As will be understood by one skilled in the art, for any and all purposes, particularly in terms of providing a written description, all ranges disclosed herein also encompass any and all possible subranges and combinations of subranges thereof. Any listed range can be easily recognized as sufficiently describing and enabling the same range being broken down into at least equal halves, thirds, quarters, fifths, tenths, etc. As a non-limiting example, each range discussed herein can be readily broken down into a lower third, middle third and upper third, etc. As will also be understood by one skilled in the art all language such as “up to,” “at least,” “greater than,” “less than,” “more than” and the like include the number recited and refer to ranges which can be subsequently broken down into subranges as discussed above. In the same manner, all ratios disclosed herein also include all subratios falling within the broader ratio.

One skilled in the art will also readily recognize that where members are grouped together in a common manner, such as in a Markush group, the present invention encompasses not only the entire group listed as a whole, but each member of the group individually and all possible subgroups of the main group. Accordingly, for all purposes, the present invention encompasses not only the main group, but also the main group absent one or more of the group members. The present invention also envisages the explicit exclusion of one or more of any of the group members in the claimed invention.

Claims

The invention claimed is:

1. A method for recycling molten salt from electrorefining processes, the method comprising:

a) providing a single vessel containing a molten salt electrolyte bath comprising actinide metal ions therein;

b) collecting actinide metals onto a first plurality of cathodes immersed in the molten salt electrolyte bath, wherein the cathodes are maintained at a first voltage potential;

c) removing the first plurality of cathodes from the molten salt electrolyte bath and inserting a second plurality of cathodes into the molten salt electrolyte bath;

d) maintaining the second plurality of cathodes at a second voltage potential that is more negative than the first potential to cause rare earth metal to collect onto the second plurality of cathodes;

e) removing the second plurality of cathodes from the molten salt electrolyte bath;

f) inserting the first plurality of cathodes with collected actinide metals and adding uranium metal into the molten salt electrolyte bath; and

g) chlorinating the inserted actinide metals and added uranium metal within the single vessel, wherein actinide metal ions are replenished within the molten salt electrolyte bath.

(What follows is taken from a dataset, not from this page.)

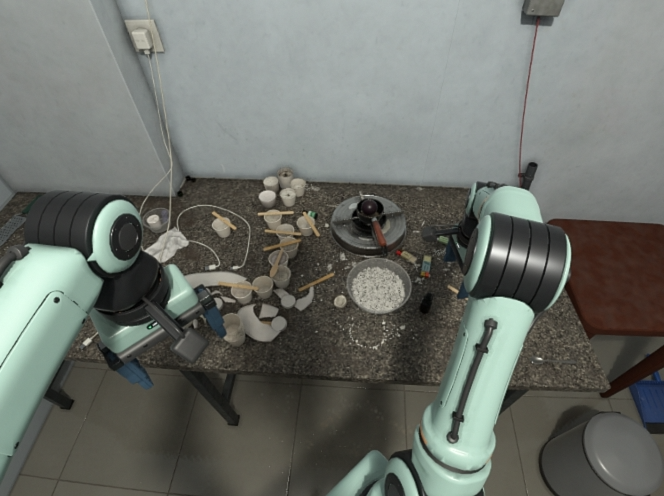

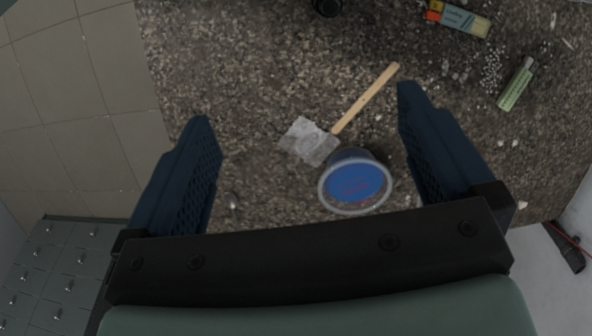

2. The method as recited in claim 1 wherein the chlorinating step utilizes chlorine gas generated during the collecting steps.

3. The method as recited in claim 1 wherein the actinide metals are collected on the first plurality of cathodes at a first temperature.

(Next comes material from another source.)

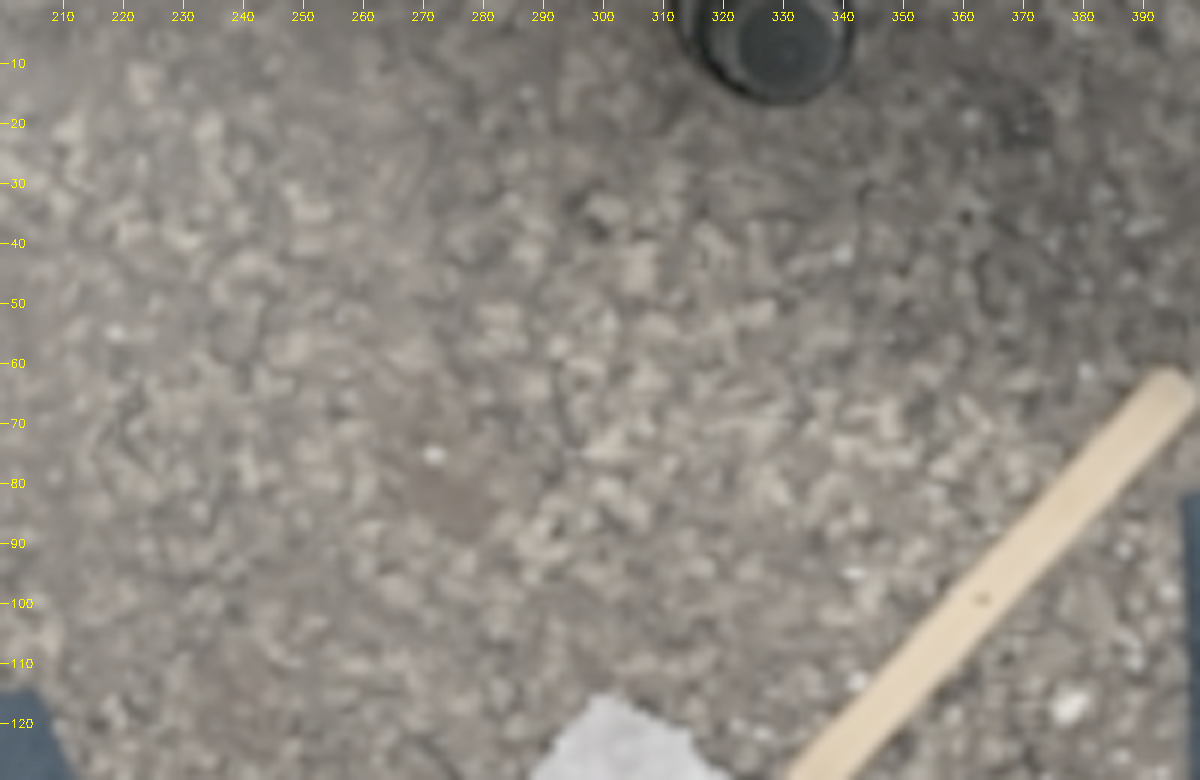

4. The method as recited in claim 3 wherein the rare earth metal is collected on the second plurality of cathodes at a second temperature.

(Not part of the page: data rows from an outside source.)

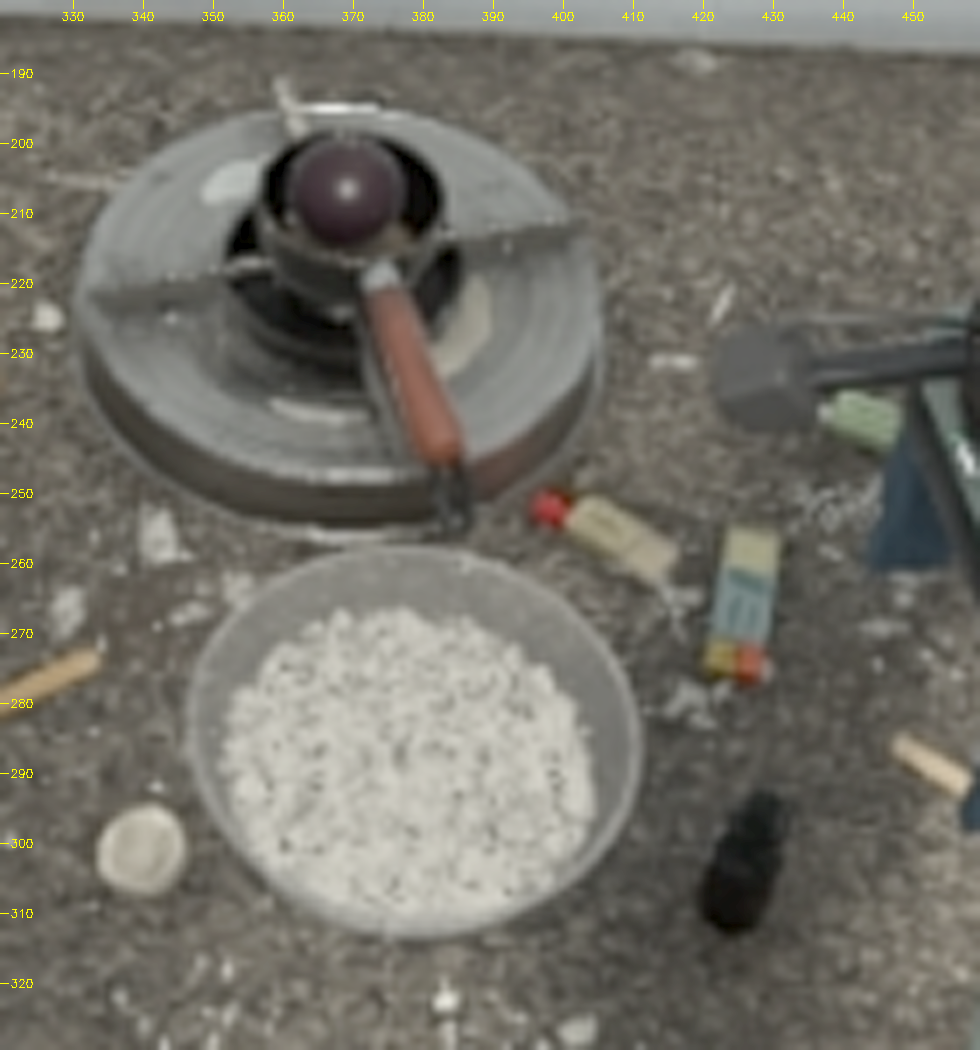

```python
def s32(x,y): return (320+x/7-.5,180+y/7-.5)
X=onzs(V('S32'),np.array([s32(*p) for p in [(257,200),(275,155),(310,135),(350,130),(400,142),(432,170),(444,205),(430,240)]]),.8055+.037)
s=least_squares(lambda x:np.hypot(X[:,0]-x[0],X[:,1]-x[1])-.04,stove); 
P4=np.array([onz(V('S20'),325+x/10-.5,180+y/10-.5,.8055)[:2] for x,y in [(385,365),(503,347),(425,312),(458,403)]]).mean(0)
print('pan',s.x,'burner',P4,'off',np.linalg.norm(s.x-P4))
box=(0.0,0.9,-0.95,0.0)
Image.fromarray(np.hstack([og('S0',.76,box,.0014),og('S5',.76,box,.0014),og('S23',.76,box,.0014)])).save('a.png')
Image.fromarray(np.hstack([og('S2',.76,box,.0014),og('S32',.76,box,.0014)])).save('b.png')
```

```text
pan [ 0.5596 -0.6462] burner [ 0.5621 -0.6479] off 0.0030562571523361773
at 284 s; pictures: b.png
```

5. The method as recited in claim 4 wherein the second temperature is higher than the first temperature.

6. The method as recited in claim 2 wherein the chlorine gas is injected into the bottom of the molten salt electrolyte bath from interior regions of an anode while the first plurality of cathodes is in the molten salt electrolyte bath and electrically connected to the anode.

7. The method as recited in claim 1 wherein the first plurality of cathodes remains in the vessel and not immersed in the molten salt electrolyte bath while the second plurality of cathodes is in the molten salt electrolyte bath.

8. The method as recited in claim 1 wherein cathodes comprising the second plurality of cathodes are different from cathodes comprising the first plurality of cathodes.

9. The method as recited in claim 1 wherein the rare earth metal is used as feedstock for ceramic waste forms.